Wafer processing requires tight control of the chemical mixtures in heated baths. Diluted hydrofluoric acid (HF) baths used to etch oxides are designed to remove extremely thin layers from the surface of the wafer. HF etch-rates are specified in terms of Å/sec., and are affected by time, temperature, and HF concentration. A small error in any of the three can cause scrap in such a critical step. Since time and temperature of a specific recipe are usually constant, the wrong concentration of a chemical is usually the culprit of an improper etch.
Concentration change can occur either directly during the initial mixing of the acid/water from a failed component, or indirectly from other sources such as water carry-over from the previous rinse bath. Qualifying the bath by running an etch-rate test ensures that the right mix of acid to water is being used. Unfortunately, it is impractical to run monitor wafers constantly in a bath; in situ etch-rate tests require space, metrology time, and wafer cost. Therefore, etch-rate testing occurs anywhere from once a day to twice a week depending on the stability of the bath. If an improper mix of chemical occurs between tests, the operation runs a risk of scrapping production wafers. Additionally, running monitor wafers does not completely show chemical characteristics in an acid bath, and in a high volume production environment, equipment downtime can be an issue when searching for the root cause.

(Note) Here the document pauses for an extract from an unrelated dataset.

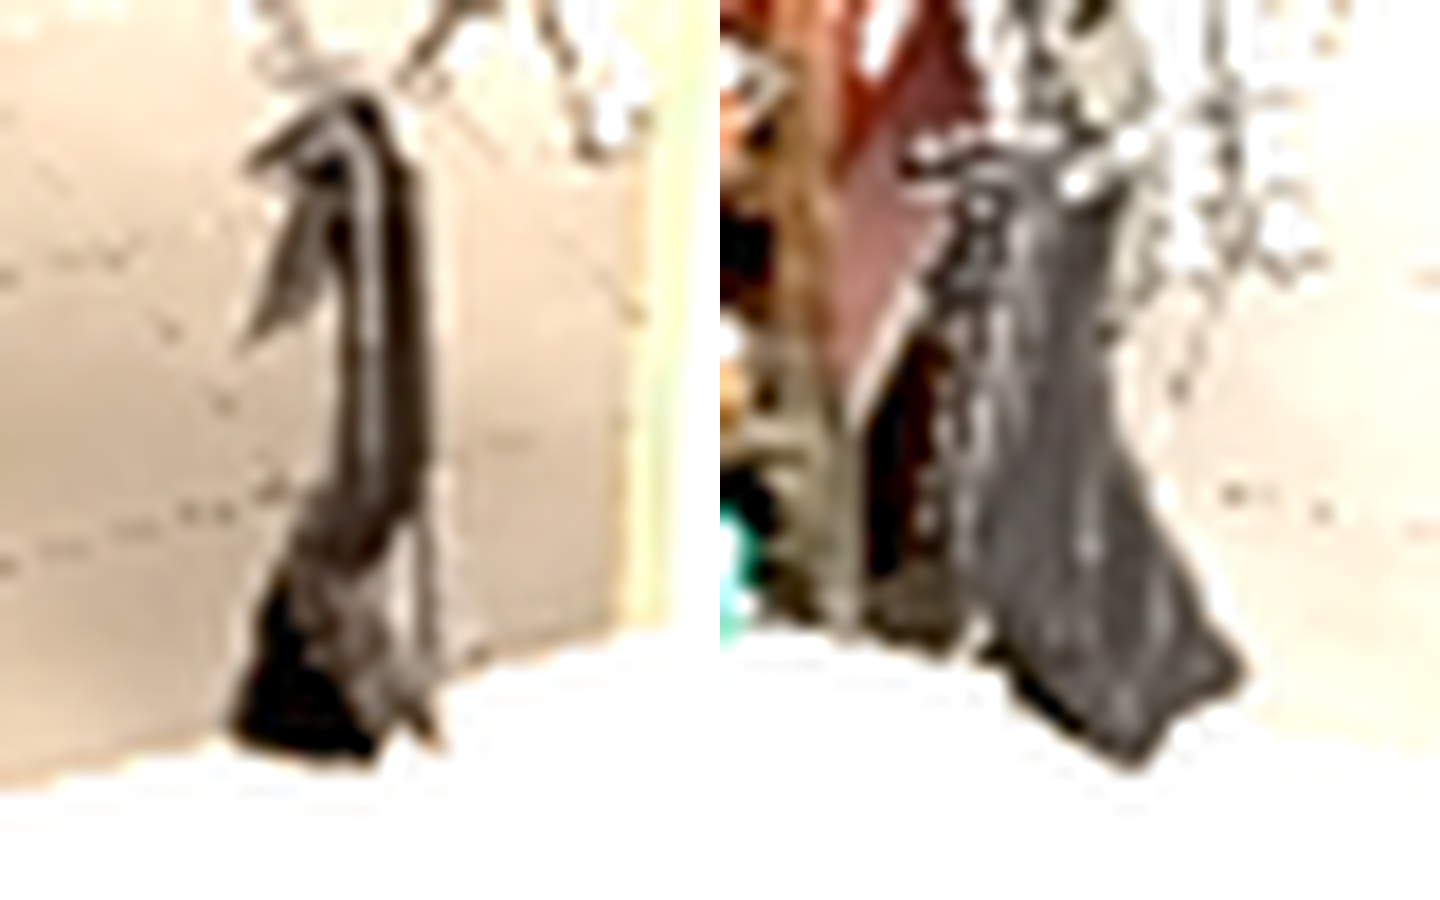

Another issue faced in a fab are baths that change acid ratio between processes. Since deployment of multiple baths for each single process is a huge cost, fabs typically design in multiple uses of single equipment, which leads to higher process variability. For example, one recipe may need 1% HF while the following run may require a 5% mix. During the chemical exchange, carry-over from a previous bath mix can occur, diluting the strength of the acid, even if a bath clean flush with DI water is used in between exchanges.
Figure 1 shows an example of an etch-rate chart when different bath ratios were mixed, which was caused by improper draining of the DI water from the recirculation line. If the etch-rate testing frequency had been reduced on this bath, then the problem would have been invisible to maintenance personnel and production wafers would have been at risk.

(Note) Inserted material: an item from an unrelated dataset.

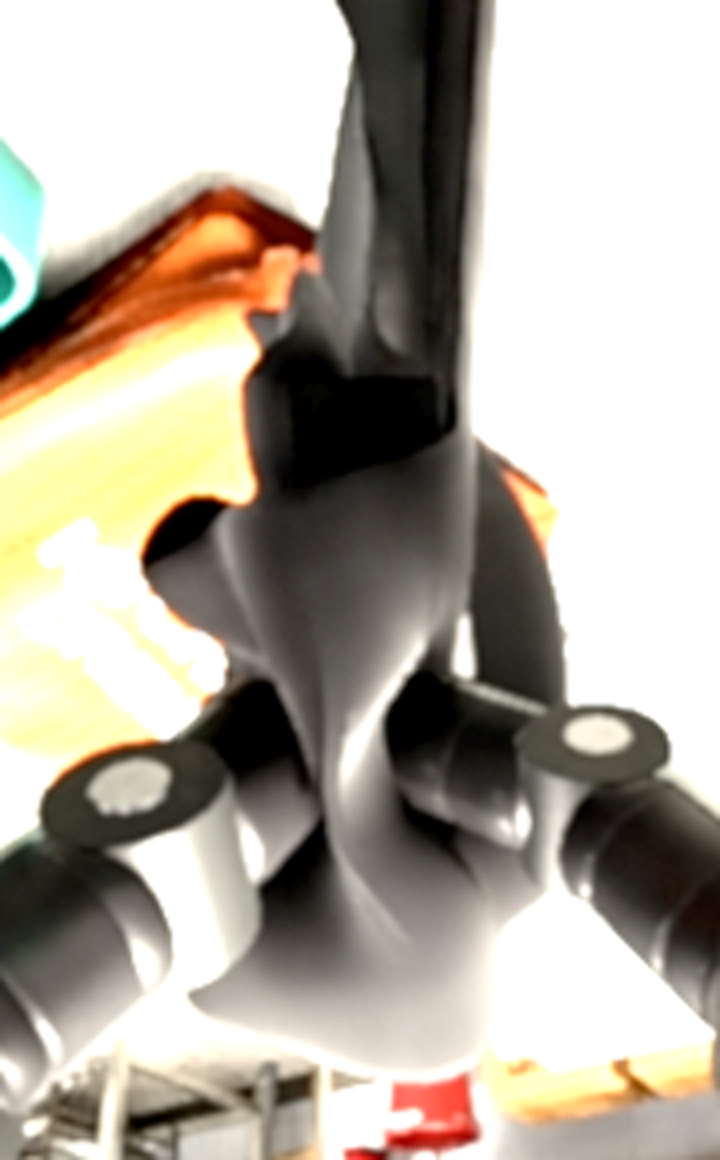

DI water in solvent checked by titration
Solvent chemicals used in post-metal semiconductor processes operate in heated tanks to remove polymers from wafers. When solvent is delivered to the bath via a bulk chemical delivery system, its initial water concentration is too high for safe metal processing. Furthermore, in a bath that uses a water replenishment system, extending solvent bath life introduces additional risks.
Figure 1. Improper draining of bath causes low etch from diluted acid. |
To reduce these risks, a water titration system takes samples of the solvent, analyzes the solution, and provides a reading of water concentration every 30 min. Set-rate replenishment systems work well under optimal operating conditions, but they do not work well with concentration variability caused by process loadings, solvent drag-out, or tank replenishment. Use of the traditional titration analyzer provides feedback to ensure strict process control, but is limited to once every 30 min. at best. If a problem with the bath occurs between readings, as many as 150 wafers could be at risk for yield losses. Furthermore, the mechanical titration system is a high maintenance device, needing frequent preventative maintenance, parts, and titration chemicals to make it work.
Inline monitoring of HF and solvent baths
Several different technologies for inline measuring were considered, but because accurate concentration analysis of two different chemistries can be challenging, the ideal instrument was difficult to find. An automatic inline noncontact system that remains accurate under a variety of conditions was needed. Several criteria were evaluated:
- Type of control. Accuracy of the device and particle contamination were major concerns.
- Process variation. The device had to be calibrated to measure a wide range of chemical ratios expected in the bath.
- Electronic input and output. External feedback from the analyzer was essential in the design of this system. The 4-20mA output signals had to interface with an online tool interdiction and monitoring system.
- Process compatibility. An instrument compatible with the wet chemistries of acids and solvents had to have wetted parts to be free from particle generation, and it had to contend with variable incoming pressure.
- Ease of installation. A drop-in unit was a priority. The automatic system had to be installed and operating quickly to prevent excessive downtime of the production equipment.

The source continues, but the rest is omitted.